JOURNAL DU LAPTOP
Notre contrat d'union
Le vendredi 25e jour du 11e mois nous avions rendez-vous à la mairie de Tôkyô pour signer et enregistrer notre contrat d'union. C'est une simple formalité, pas une cérémonie, mais nous avions tenu à nous habiller chic, d'autant que mon frère aîné avait organisé une réunion familiale.
A était en tailleur gris à jupe droite avec un chemisier très beau en soie crème, elle avait des talons hauts, oh comme elle était belle avec ses cheveux blonds dorés en queue de renard ! Moi j'avais mon kimono sakura bleu profond que j'avais acheté quand je vivais en France avec l'espoir le porter à notre mariage, tabi blanc et geta, nagajuban blanc, un obi ancien de ma maman que mon frère m'a donné, j'ai passé le temps qu'il fallait mais mon col était tiré juste comme il faut sur la nuque.
Donc on entre dans le bureau, on était le 3e couple, le fonctionnaire nous donne les documents, on pose nos hanko, il me demande en riant si je suis de la famille de …
– C'est mon frère
Ça calme.
On ressort avec le papier, 5 minutes, c'est fini.
On repart, grosse auto noire genre celle qui m'avait transportée au Hokkaidô comme un paquet, mais c'est mon frère qui est à côté du conducteur, il parle il parle, lui qui n'est pas bavard…
On arrive à la maison familiale, tout le monde, frères et belles-sœurs nous accueille gaîment, il y a une prêtresse shintô, elle nous bénit et appelle sur nous la protection des kami, c'est tout ce qu'elle peut faire, le mariage shintô n'est pas prévu entre 2 femmes.
Après ça on part tous en caravane de grosses autos noires vers un des plus chics hôtels de Tôkyô, peut-être le plus grand, je sais pas trop, où on a un banquet traditionnel dans un salon privé grand comme une gare. À la fin, mon frère nous fait un gentil speech, très attentionné pour A qu'il appelle sa sœur, et moi m'appelle sa grande petite sœur, j'ai cru qu'il allait pleurer, puis il nous donne une enveloppe, il la tend à A car elle est l’aînée de nous deux . C'est une sorte de test, car normalement on ne regarde pas tout de suite ce qu'il y a dans un cadeau, A le sait, elle prend l'enveloppe à deux mains, salue etc. comme il se doit, alors mon frère lui dit d'ouvrir tout de suite.
Il y a des billets de train 1e classe et une réservation 3 jours dans un ryokan super chic avec onsen prés du fuji san.
On remercie, on s'embrasse pas, ça se fait pas, mais on remercie beaucoup, tout le monde est très ému.
Ensuite on nous conduit au train, c'est la fin de la journée.
Les 1ères classes au japon c'est une expérience, les trains sont chers ici, mais le service est très au-dessus de ce qu'on peut imaginer en France.

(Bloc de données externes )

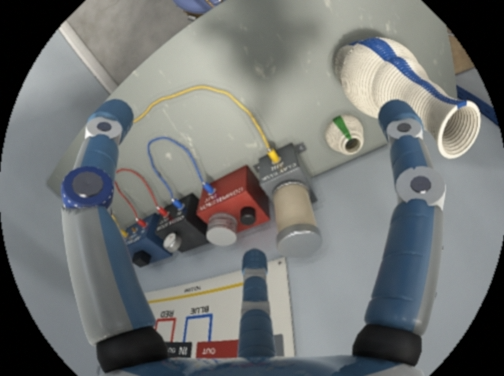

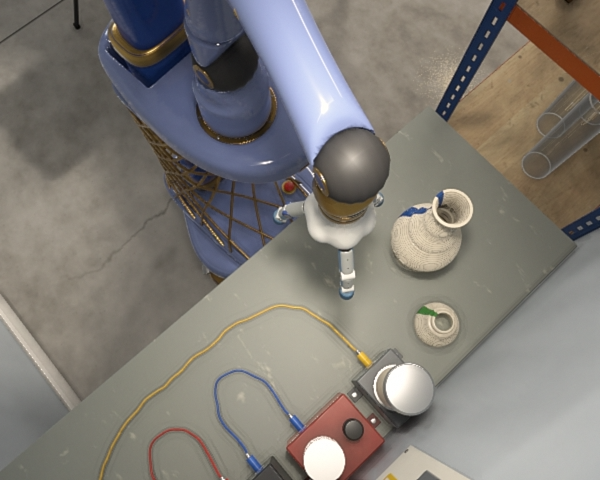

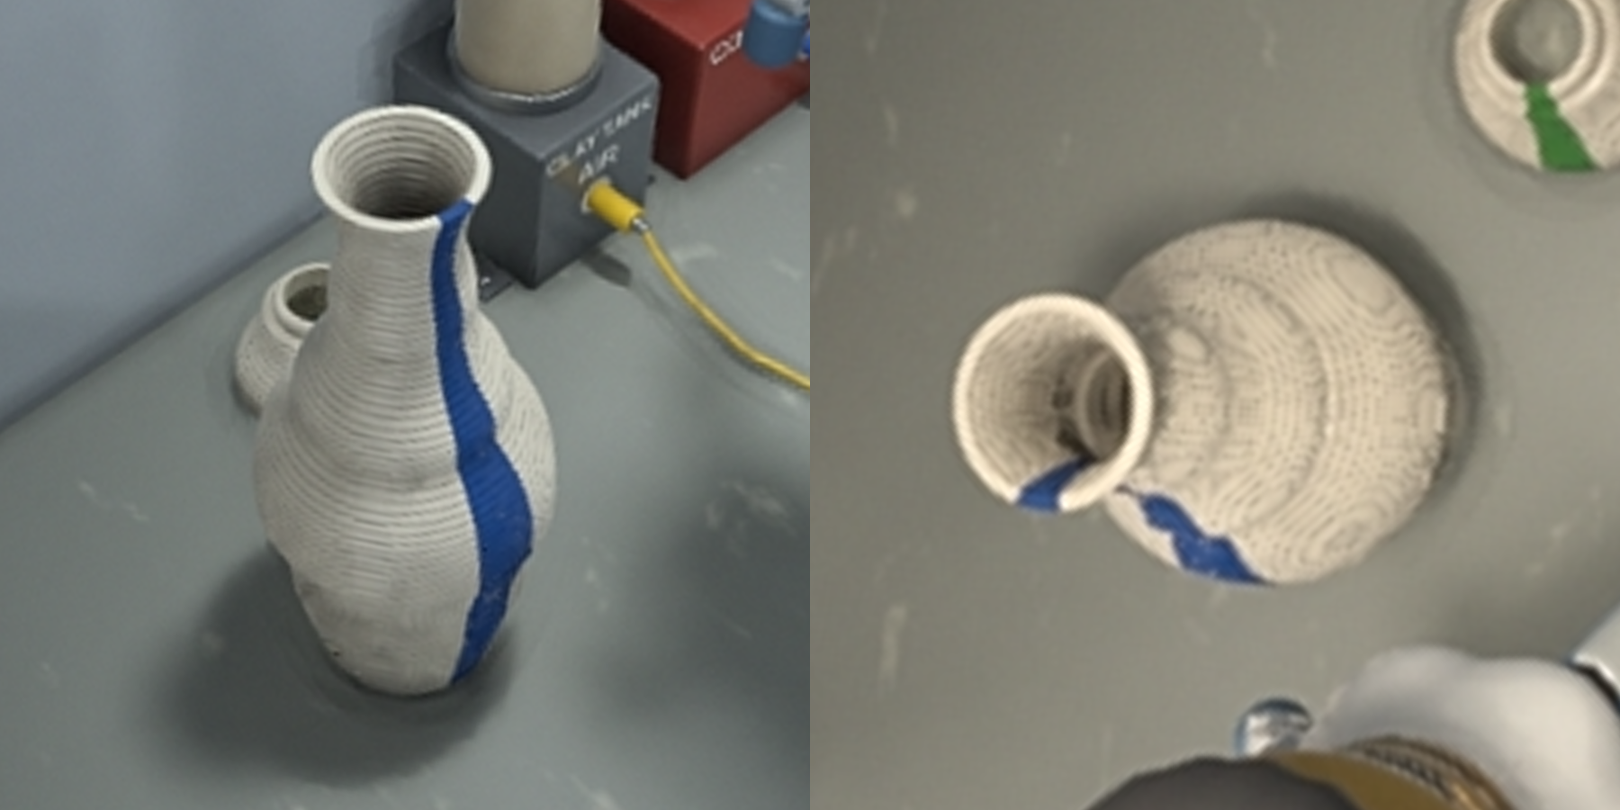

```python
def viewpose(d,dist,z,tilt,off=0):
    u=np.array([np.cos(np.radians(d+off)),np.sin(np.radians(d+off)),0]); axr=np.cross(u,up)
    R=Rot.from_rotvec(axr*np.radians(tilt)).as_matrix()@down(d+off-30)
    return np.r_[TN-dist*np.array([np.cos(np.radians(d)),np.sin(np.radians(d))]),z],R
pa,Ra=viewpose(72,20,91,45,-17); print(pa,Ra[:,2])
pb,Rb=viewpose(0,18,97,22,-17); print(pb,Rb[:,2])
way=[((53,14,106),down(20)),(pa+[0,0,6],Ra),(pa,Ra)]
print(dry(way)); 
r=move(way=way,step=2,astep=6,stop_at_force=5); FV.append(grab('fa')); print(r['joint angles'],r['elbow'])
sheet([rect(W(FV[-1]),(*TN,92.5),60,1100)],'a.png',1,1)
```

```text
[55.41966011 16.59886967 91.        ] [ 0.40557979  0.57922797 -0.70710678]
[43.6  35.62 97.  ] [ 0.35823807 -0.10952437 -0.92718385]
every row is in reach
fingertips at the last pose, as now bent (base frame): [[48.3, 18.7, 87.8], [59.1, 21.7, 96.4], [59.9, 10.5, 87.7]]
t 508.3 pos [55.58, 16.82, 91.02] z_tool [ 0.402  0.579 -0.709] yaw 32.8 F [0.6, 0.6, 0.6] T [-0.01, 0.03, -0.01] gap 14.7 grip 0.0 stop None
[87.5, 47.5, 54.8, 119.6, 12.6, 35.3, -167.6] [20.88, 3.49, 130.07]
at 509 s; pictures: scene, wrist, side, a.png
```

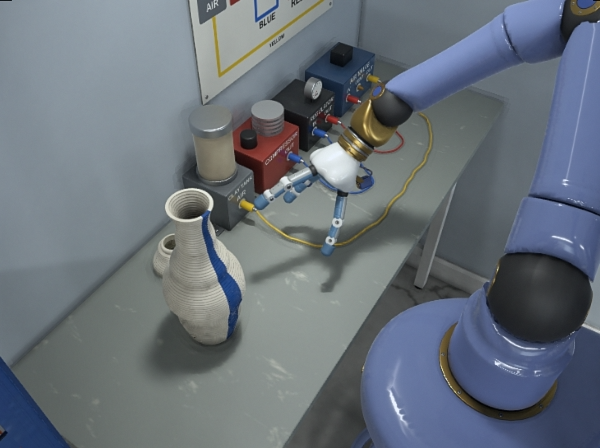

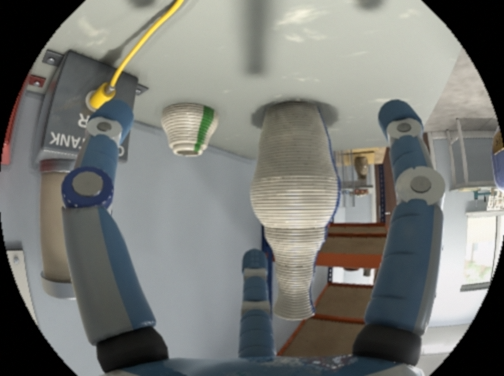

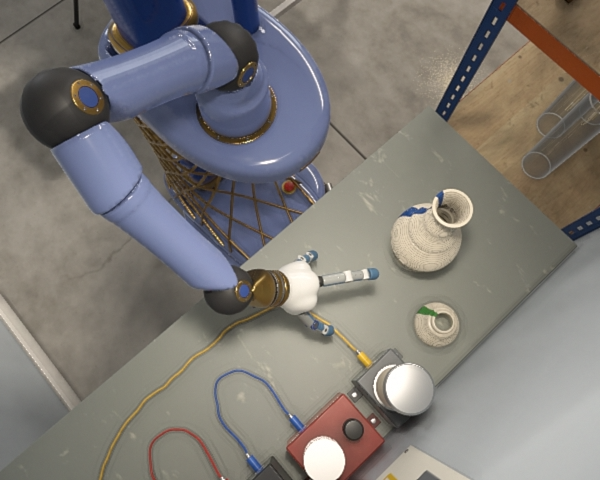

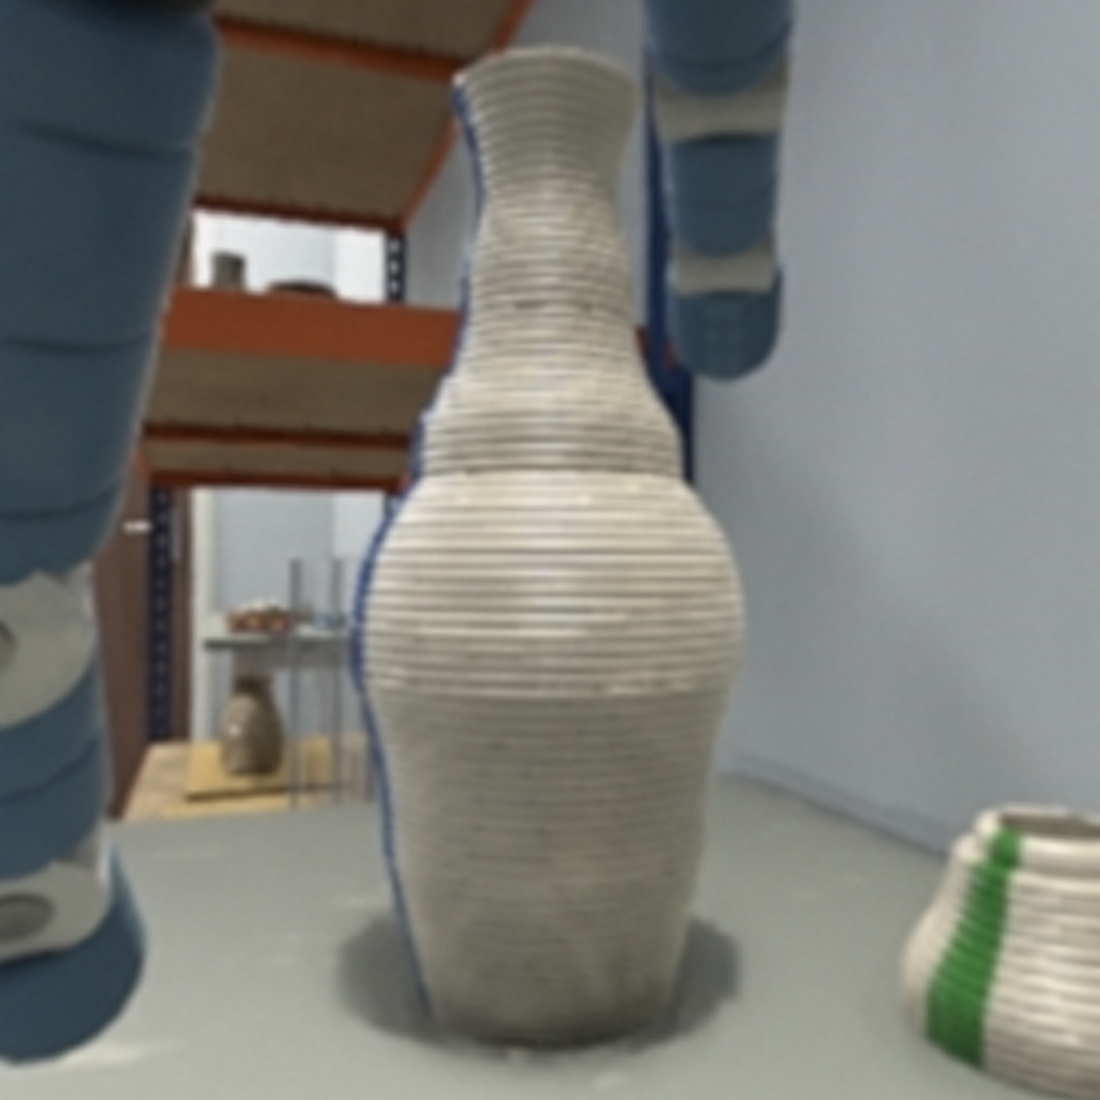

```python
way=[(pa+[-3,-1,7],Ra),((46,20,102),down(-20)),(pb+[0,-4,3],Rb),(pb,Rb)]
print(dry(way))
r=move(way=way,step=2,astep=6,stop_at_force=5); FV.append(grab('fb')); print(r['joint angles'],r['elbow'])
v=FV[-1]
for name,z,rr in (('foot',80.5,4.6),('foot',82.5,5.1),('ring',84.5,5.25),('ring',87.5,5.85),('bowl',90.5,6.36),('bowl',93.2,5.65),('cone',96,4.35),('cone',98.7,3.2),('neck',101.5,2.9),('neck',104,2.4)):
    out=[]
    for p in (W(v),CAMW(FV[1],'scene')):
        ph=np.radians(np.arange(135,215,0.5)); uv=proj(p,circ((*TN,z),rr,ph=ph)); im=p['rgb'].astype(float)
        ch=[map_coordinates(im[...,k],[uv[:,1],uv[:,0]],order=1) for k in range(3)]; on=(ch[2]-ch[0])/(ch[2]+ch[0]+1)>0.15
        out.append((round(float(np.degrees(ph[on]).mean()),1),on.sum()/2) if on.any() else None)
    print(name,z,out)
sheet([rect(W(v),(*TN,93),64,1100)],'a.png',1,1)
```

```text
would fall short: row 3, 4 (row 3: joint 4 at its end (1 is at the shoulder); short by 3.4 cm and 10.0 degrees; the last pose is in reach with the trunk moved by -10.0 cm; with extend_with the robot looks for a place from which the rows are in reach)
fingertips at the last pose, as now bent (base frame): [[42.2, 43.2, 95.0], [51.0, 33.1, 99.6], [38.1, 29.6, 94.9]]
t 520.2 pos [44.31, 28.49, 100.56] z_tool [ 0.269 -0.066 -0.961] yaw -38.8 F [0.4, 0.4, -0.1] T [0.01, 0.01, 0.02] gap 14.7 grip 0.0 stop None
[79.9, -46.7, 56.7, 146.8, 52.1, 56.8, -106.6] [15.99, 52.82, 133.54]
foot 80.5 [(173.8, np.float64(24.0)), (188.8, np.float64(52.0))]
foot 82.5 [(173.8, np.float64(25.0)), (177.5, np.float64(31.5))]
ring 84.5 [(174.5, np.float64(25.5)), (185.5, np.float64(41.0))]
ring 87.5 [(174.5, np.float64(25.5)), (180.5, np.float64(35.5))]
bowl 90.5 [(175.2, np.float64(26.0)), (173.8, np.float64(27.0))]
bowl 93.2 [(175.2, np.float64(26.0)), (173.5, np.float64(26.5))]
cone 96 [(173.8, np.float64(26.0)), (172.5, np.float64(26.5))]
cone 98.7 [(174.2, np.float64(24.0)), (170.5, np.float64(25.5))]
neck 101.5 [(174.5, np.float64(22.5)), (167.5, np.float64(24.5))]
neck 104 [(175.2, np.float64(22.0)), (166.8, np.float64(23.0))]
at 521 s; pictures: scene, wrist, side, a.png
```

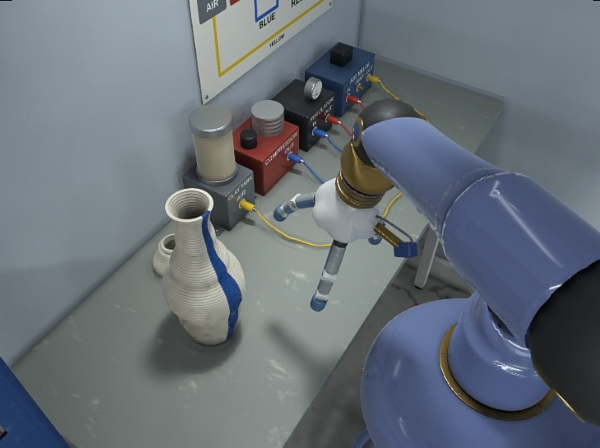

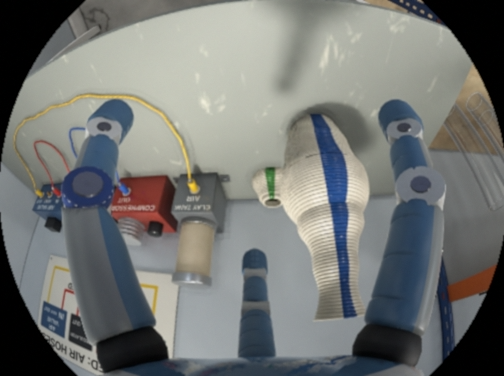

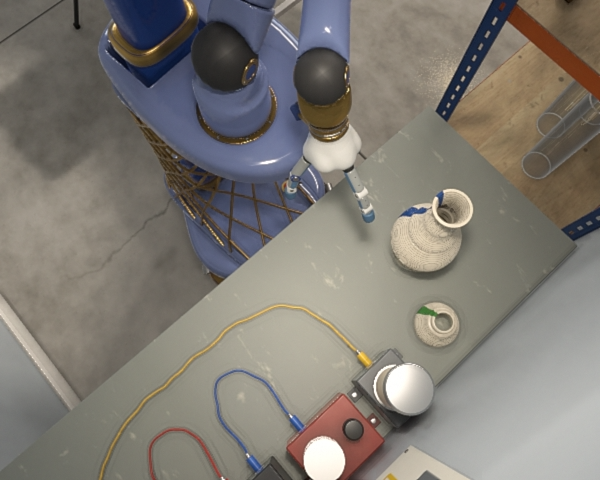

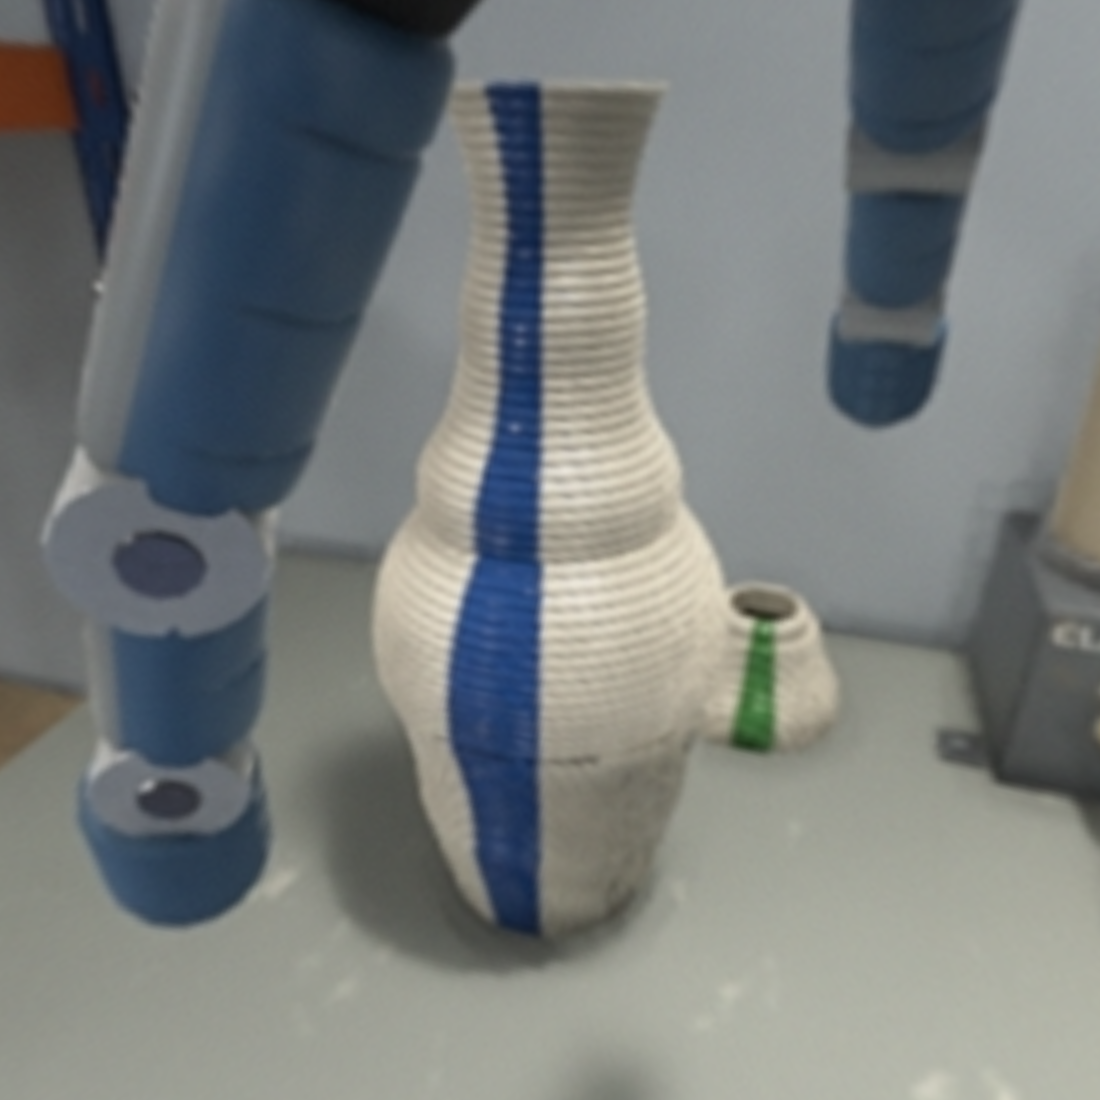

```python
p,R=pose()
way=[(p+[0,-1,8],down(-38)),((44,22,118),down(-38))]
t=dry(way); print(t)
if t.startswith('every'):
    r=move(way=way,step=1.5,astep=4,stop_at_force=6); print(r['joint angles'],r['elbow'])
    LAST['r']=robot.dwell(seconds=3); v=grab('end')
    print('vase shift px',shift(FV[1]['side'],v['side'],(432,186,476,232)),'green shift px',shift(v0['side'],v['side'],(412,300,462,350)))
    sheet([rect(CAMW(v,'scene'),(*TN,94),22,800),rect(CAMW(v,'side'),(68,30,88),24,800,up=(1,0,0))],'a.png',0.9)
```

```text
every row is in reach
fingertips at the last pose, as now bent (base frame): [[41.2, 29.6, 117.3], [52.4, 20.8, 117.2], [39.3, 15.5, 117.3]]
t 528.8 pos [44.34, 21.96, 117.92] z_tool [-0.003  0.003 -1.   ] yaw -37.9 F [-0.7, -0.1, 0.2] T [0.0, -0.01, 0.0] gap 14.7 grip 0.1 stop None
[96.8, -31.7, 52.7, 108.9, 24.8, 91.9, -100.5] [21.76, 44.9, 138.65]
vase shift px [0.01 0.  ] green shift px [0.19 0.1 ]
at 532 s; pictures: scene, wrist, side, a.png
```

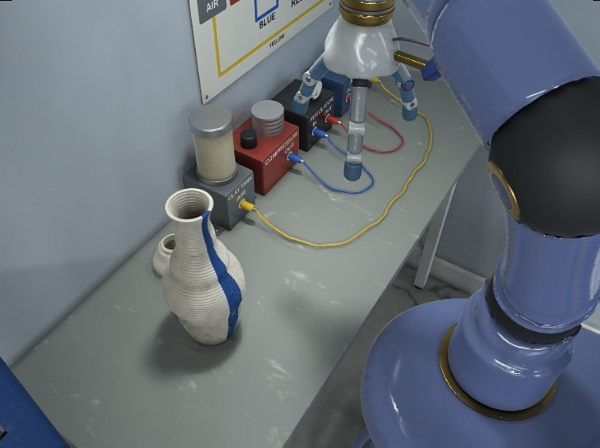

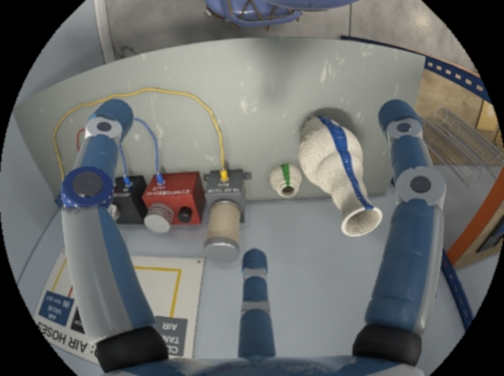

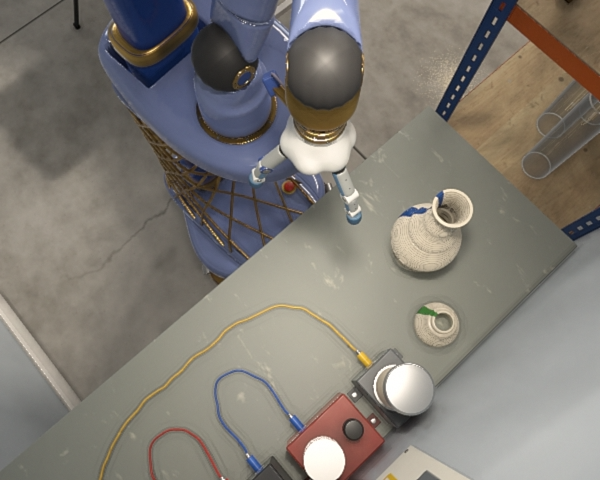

Les fauteuils tournent dans le sens qu'on veut, tout est propre autant dehors que dedans, il y a des services de bar etc.
Tout ça c'est beaucoup d'argent, bien plus que ce que on peut, nous deux, dépenser, et ça me gêne beaucoup beaucoup, parce que je veux pas jouer les pauvres petites filles riches, je ne suis pas riche, j'ai renoncé à ma part d'héritage, je ne veux pas de cet argent salement gagné depuis des siècles sur le dos de travailleurs surexploités. Je suis donc mise en contradiction avec moi-même en acceptant ces cadeaux hyper luxueux. On en a parlé toutes les deux, beaucoup.
Si vous avez lu les chapitres précédents de ce journal, vous savez par quoi je suis passée depuis la mort de maman j'avais six ans et ce que on m'a fait subir surtout entre douze et dix-huit ans, ce qui motive mon rejet de la puissance et de l'héritage familial.
Mon frère aîné, maintenant le chef de la famille, a découvert tout ça après la mort de notre père et il en a développé un terrible sentiment de culpabilité et de honte. Il sait bien que l'affection entre nous c'est quelque chose bien difficile à faire naître, avec ce passé, et il essaie de rattraper comme il peut. C'est pour ça que j'accepte ses cadeaux : c'est sa façon de diminuer sa honte, qui est sincère, je sais que il a été manipulé, comme mes deux autres frères, et je veux pas les faire souffrir plus.
Ça me gêne, mais tant pis, il faut que je mette ma fierté et mes beaux principes de côté parce que je peux pas refuser leur désir de rattraper les fautes du passé, ce serait cruel et aussi injuste que ce que j'ai moi-même subi de cruauté et d'injustice.